An investigation of the material and model parameters for a constitutive model for MSMAs

A two dimensional constitutive model capable of predicting the magneto-mechanical response of a magnetic shape memory alloy (MSMA) has been developed and calibrated using a zero field-variable stress test¹. This calibration approach is easy to perform and facilitates a faster evaluation of the three calibration constants required by the model (vs. five calibration constants required by previous models^2,3). The calibration constants generated with this approach facilitate good model predictions of constant field-variable stress tests, for a wide range of loading conditions¹. However, the same calibration constants yield less accurate model predictions for constant stress-variable field tests. Deployment of a separate calibration method for this type of loading, using a varying field-zero stress calibration test, also didn't lead to improved model predictions of this loading case.
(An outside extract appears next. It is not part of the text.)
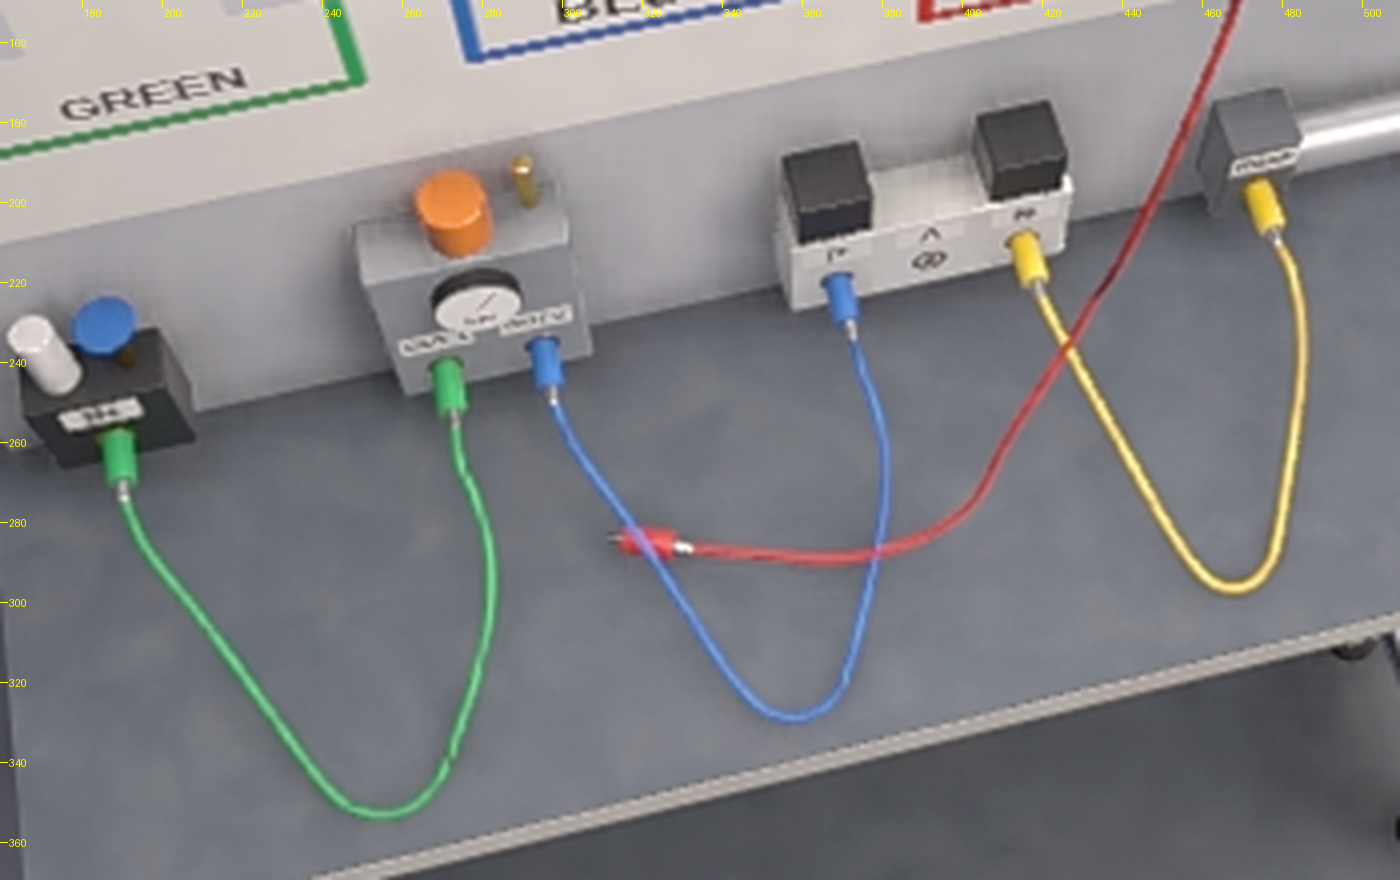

As a result, a sensitivity analysis was performed on most model and material parameters to identify which of them may influence model predictions the most, in both types of loading conditions. The sensitivity analysis revealed that changing most of these parameters did not improve model predictions for all loading types. Only the anisotropy coefficient was found to improve significantly field controlled model predictions and slightly worsen model predictions for stress controlled cases. This suggests that either the value of the anisotropy coefficient (which is provided by the manufacturer) is not accurate, or that the model is missing features associated with the magnetic energy of the material.